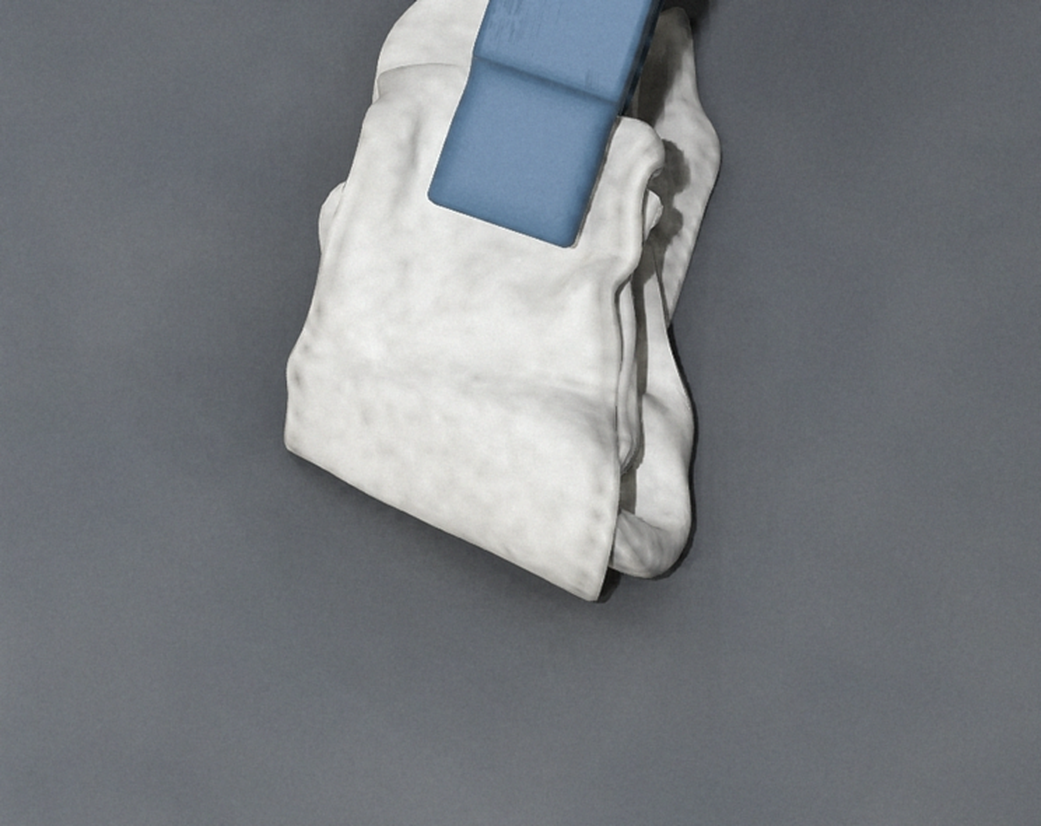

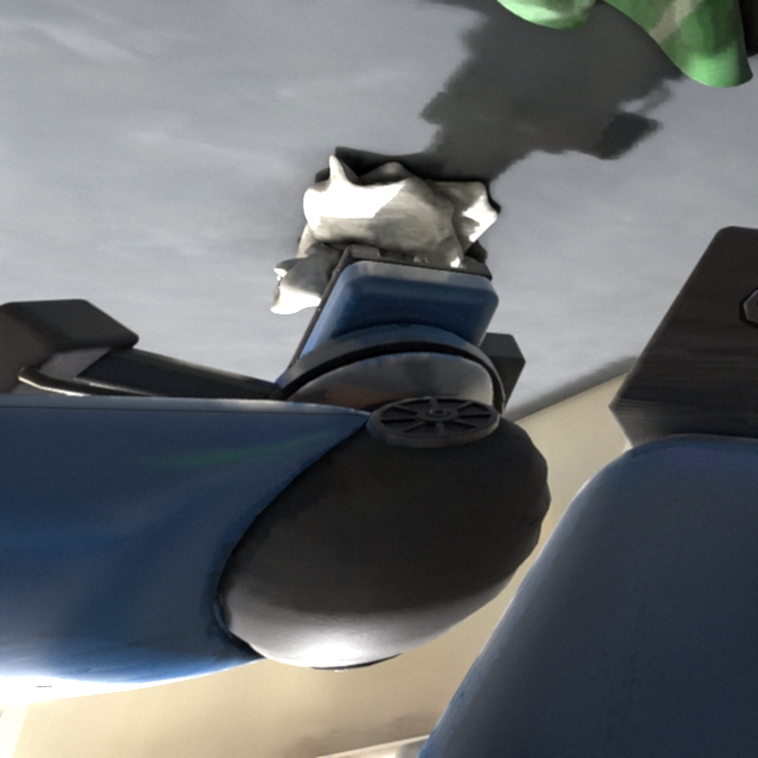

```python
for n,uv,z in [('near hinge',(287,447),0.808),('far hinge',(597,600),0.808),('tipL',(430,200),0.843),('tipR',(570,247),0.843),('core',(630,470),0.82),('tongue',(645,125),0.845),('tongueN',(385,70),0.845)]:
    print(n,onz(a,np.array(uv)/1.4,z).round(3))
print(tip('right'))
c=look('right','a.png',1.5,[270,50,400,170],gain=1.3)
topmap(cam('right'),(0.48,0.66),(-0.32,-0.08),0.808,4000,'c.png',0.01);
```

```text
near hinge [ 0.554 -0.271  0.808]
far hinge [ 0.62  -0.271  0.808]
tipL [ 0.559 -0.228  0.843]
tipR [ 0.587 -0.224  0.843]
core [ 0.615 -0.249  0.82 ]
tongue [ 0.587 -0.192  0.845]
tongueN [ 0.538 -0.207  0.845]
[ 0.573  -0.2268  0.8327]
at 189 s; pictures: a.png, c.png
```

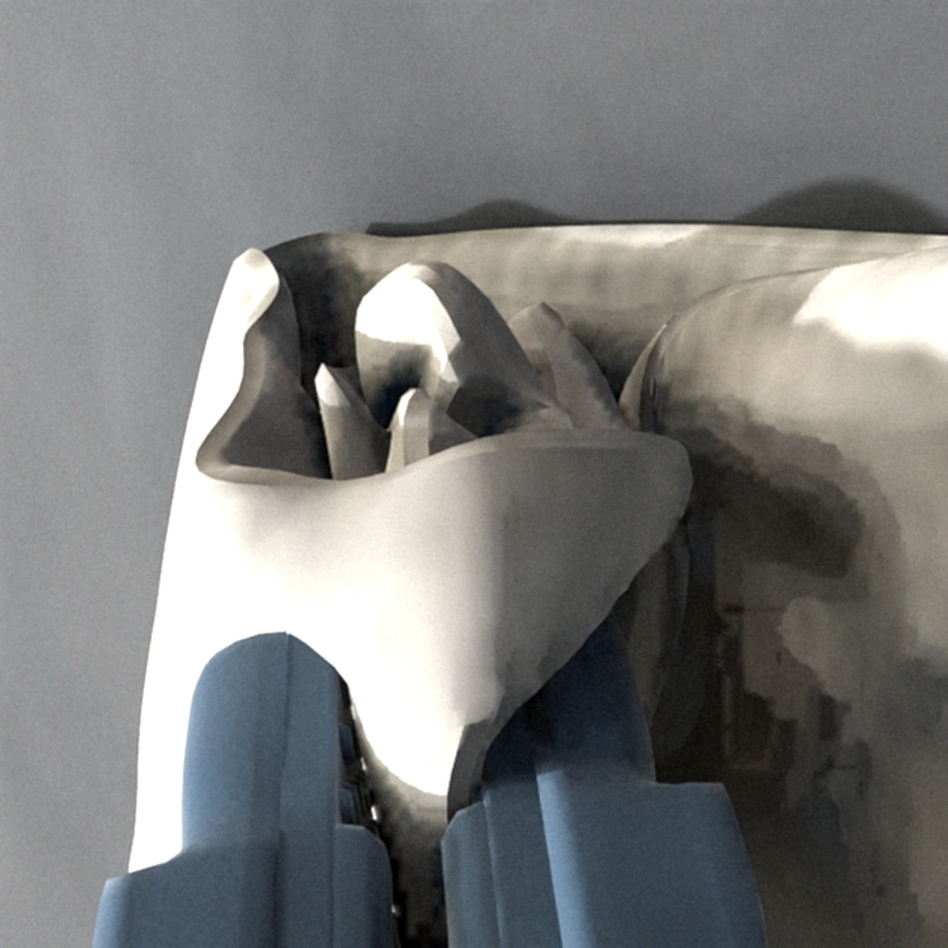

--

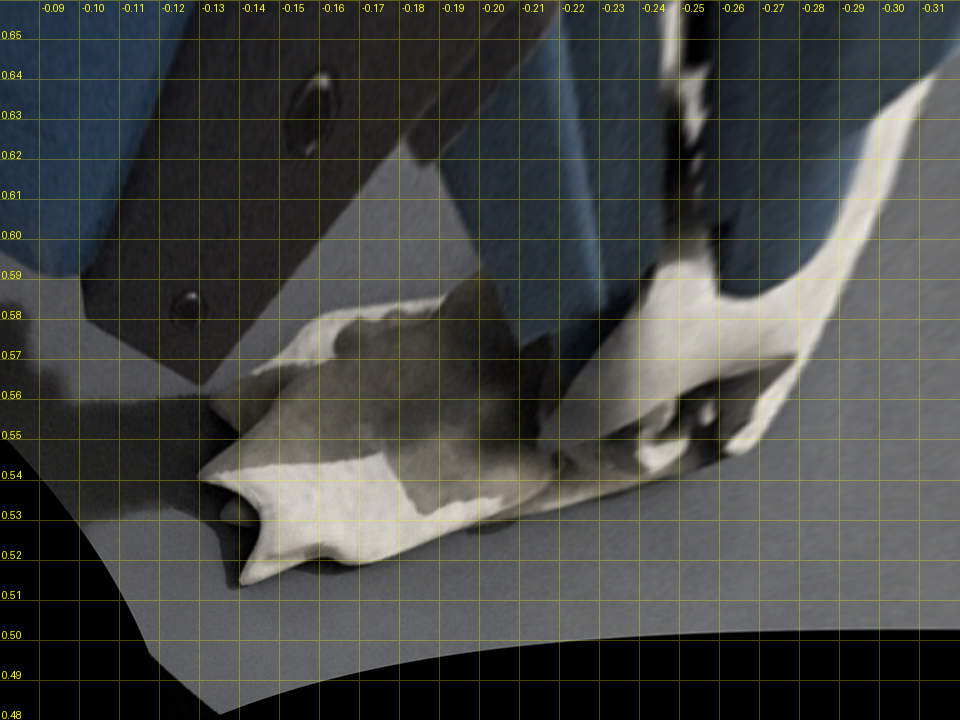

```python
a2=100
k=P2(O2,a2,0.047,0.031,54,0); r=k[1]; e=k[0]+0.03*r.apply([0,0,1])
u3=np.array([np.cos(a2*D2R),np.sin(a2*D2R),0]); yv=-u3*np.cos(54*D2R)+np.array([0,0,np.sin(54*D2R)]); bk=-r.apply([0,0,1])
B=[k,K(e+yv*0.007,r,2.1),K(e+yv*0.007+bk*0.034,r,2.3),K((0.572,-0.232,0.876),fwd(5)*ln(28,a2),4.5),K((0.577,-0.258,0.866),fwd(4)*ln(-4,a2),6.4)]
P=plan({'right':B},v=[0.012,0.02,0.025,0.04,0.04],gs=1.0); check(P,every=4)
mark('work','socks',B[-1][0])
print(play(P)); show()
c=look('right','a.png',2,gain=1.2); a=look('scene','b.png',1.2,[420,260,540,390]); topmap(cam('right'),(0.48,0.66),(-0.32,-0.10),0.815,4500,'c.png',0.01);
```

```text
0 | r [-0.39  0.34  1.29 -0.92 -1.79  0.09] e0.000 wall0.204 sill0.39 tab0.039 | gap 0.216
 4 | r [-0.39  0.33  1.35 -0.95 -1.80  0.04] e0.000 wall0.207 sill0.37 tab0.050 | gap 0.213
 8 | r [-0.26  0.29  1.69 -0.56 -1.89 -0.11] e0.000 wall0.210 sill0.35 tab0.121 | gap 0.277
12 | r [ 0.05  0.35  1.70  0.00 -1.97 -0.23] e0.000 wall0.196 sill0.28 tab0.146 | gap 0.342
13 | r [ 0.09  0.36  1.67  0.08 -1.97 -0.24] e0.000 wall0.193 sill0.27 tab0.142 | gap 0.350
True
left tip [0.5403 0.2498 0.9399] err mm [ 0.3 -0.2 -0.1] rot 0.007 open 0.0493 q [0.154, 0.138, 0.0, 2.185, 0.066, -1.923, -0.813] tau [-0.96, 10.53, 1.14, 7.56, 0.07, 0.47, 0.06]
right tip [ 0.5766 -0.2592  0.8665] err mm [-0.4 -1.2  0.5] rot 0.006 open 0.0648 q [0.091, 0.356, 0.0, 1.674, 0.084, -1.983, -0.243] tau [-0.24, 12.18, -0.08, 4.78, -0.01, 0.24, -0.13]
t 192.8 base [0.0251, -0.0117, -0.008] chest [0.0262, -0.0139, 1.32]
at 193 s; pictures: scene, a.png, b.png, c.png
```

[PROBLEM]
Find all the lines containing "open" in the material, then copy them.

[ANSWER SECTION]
left tip [0.5403 0.2498 0.9399] err mm [ 0.3 -0.2 -0.1] rot 0.007 open 0.0493 q [0.154, 0.138, 0.0, 2.185, 0.066, -1.923, -0.813] tau [-0.96, 10.53, 1.14, 7.56, 0.07, 0.47, 0.06]
right tip [ 0.5766 -0.2592  0.8665] err mm [-0.4 -1.2  0.5] rot 0.006 open 0.0648 q [0.091, 0.356, 0.0, 1.674, 0.084, -1.983, -0.243] tau [-0.24, 12.18, -0.08, 4.78, -0.01, 0.24, -0.13]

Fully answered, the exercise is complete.